Letters - 28 July 2017

From food for thought to atonement

Food for thought

I was reading the Friend (14 July) over lunch the other day, a bad habit but it gave me much food for thought!

Sometimes we need to stand up and be counted, as James Yeoman said in his letter. At other times we should hold our council, quick to listen but slow to speak, having perhaps looked for that Inner Light in all of us and answered the question ‘who am I?’, as Hilary Peters suggests.

If our faith means anything to us, expressing this, as Ann Lewis does in the ‘Community together’ article about Disley, shows that deeds can do more than words, although listening to Prime Minister’s Questions you often wonder! Politics is part of the fabric of our society and the democratic system and, as David Rubinstein says, is about ‘finding the best way to order relations between communities’. Some years ago Kenneth Baker, our local MP as he was then, gave a lecture to a local school and defined politics as ‘the resolution of conflict’. Political parties please note!
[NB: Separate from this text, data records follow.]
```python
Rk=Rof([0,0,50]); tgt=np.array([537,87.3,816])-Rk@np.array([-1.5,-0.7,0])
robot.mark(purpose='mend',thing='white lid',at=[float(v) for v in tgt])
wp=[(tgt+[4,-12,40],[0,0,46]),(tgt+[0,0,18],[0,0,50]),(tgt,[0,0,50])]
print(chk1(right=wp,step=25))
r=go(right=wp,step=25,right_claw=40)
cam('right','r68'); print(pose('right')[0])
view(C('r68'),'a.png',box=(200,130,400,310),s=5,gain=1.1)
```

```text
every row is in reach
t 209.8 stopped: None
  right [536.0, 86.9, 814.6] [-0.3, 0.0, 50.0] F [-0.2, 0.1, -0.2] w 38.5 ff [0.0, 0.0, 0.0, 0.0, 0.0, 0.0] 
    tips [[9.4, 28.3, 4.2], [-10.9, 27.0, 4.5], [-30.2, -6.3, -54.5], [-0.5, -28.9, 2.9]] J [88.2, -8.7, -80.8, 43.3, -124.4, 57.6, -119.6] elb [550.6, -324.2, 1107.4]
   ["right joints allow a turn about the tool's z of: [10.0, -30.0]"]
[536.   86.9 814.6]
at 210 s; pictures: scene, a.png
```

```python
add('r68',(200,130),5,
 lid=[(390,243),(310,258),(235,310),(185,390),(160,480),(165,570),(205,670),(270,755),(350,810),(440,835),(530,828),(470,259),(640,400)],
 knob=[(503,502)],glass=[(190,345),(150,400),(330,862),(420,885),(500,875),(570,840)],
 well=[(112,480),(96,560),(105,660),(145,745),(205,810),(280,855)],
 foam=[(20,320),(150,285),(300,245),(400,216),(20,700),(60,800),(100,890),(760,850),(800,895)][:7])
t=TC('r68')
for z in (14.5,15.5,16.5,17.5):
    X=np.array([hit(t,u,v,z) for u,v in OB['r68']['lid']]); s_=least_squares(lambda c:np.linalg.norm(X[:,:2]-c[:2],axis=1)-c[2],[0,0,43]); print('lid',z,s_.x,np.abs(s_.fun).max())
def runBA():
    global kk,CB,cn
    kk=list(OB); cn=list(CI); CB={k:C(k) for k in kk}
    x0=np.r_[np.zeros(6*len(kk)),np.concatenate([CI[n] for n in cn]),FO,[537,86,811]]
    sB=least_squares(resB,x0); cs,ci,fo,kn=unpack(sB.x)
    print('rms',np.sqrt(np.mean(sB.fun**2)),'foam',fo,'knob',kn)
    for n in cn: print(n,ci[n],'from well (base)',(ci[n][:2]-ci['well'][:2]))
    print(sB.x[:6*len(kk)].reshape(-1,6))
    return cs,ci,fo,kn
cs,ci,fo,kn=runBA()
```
As reported on page five, the Treaty on the Prohibition of Nuclear Weapons was adopted on 7 July by 122 countries out of 192 member UN states, with the UK staying away. The treaty is a step in the right direction and in accordance with the Quaker Peace Testimony, but there is still much to be done.

Fred Meynen

What is a Quaker?

I was puzzled by James Yeoman’s view (14 July) that ‘no one – least of all potential new members – can tell what [Quakers] actually believe in’. As a newcomer, when I attended my first Meeting for Worship a few months ago I was given a welcome pack containing several short leaflets, which explained very clearly, directly and simply the essence of Quakers’ shared values and the core of Quaker life.

Their contents – and even more so, my experience of that first Meeting – were a revelation. Coming from a lifetime within the Anglican tradition, the realisation that it is entirely acceptable for me to seek an unmediated experience of God, unhindered by doctrines formulated by others, and then to work out my own understanding of what that experience means for my life and actions, was liberating.

Moving from being asked to ‘believe in’ a set of dogmas recited week by week – an exercise of the head only – to listening and responding to the stirrings of the Spirit in heart, soul and mind, was electrifying.

The unique tradition, the pearl of great price, which Quakers have to offer to others is surely that of silent worship. To quote Quaker faith & practice: ‘In the Religious Society of Friends we commit ourselves not to words but to a way.’ Or to use the words of the psalmist: ‘Be still, and know that I am God.’

If Quakers really need a statement of belief, there are worse starting-points.